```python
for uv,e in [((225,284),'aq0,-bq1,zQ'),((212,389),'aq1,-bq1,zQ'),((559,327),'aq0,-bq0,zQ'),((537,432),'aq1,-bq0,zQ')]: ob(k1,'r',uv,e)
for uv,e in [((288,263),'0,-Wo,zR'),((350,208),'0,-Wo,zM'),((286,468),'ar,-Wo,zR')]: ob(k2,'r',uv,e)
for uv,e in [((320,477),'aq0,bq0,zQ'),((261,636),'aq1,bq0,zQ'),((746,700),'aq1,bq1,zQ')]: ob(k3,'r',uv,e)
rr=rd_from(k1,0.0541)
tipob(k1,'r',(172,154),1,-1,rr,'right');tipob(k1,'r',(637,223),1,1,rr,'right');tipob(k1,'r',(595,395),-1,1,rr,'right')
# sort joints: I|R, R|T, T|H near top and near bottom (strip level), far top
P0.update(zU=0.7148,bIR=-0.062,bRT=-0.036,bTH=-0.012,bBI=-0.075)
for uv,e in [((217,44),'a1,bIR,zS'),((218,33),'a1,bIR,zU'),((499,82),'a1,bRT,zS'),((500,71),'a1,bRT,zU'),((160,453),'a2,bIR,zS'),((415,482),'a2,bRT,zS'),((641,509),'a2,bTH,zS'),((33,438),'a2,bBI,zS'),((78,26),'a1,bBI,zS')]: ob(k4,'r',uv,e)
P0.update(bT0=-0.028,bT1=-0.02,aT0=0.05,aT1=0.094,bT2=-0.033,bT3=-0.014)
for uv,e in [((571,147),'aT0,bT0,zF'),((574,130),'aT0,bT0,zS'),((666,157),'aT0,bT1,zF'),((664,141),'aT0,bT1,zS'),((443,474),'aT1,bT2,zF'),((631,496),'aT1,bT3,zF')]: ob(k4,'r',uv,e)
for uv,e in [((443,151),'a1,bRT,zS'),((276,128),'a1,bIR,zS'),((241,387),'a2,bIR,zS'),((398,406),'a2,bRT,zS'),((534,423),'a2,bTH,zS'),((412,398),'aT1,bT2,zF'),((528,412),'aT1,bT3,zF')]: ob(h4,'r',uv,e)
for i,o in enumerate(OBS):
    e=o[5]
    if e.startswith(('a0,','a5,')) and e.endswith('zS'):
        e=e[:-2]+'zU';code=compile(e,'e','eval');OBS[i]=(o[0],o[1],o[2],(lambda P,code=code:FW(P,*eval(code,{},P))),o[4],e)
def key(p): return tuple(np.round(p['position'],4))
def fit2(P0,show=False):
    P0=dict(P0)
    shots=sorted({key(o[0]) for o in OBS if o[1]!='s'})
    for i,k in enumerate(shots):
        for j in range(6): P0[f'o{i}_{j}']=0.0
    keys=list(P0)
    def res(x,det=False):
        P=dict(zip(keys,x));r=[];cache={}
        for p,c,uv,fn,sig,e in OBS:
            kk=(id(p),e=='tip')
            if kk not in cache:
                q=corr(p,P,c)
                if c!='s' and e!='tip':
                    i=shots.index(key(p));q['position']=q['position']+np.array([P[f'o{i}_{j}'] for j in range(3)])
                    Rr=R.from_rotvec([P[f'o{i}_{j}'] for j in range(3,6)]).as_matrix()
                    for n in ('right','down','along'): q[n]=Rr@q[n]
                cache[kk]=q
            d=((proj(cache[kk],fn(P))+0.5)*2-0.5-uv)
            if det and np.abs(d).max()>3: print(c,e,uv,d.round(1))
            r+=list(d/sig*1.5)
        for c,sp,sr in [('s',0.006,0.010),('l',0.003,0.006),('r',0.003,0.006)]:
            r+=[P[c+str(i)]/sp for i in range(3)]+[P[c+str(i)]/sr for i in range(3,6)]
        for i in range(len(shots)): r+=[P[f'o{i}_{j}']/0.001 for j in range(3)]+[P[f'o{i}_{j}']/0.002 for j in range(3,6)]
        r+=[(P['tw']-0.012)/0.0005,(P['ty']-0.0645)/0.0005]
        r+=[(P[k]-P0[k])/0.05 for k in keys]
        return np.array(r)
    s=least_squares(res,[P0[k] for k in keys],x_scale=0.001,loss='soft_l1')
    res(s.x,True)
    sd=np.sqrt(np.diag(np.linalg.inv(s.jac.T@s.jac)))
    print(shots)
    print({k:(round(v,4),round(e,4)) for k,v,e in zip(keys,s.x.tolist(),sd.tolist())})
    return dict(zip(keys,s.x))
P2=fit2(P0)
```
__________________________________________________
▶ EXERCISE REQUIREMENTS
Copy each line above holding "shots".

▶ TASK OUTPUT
    shots=sorted({key(o[0]) for o in OBS if o[1]!='s'})
    for i,k in enumerate(shots):
                    i=shots.index(key(p));q['position']=q['position']+np.array([P[f'o{i}_{j}'] for j in range(3)])
        for i in range(len(shots)): r+=[P[f'o{i}_{j}']/0.001 for j in range(3)]+[P[f'o{i}_{j}']/0.002 for j in range(3,6)]
    print(shots)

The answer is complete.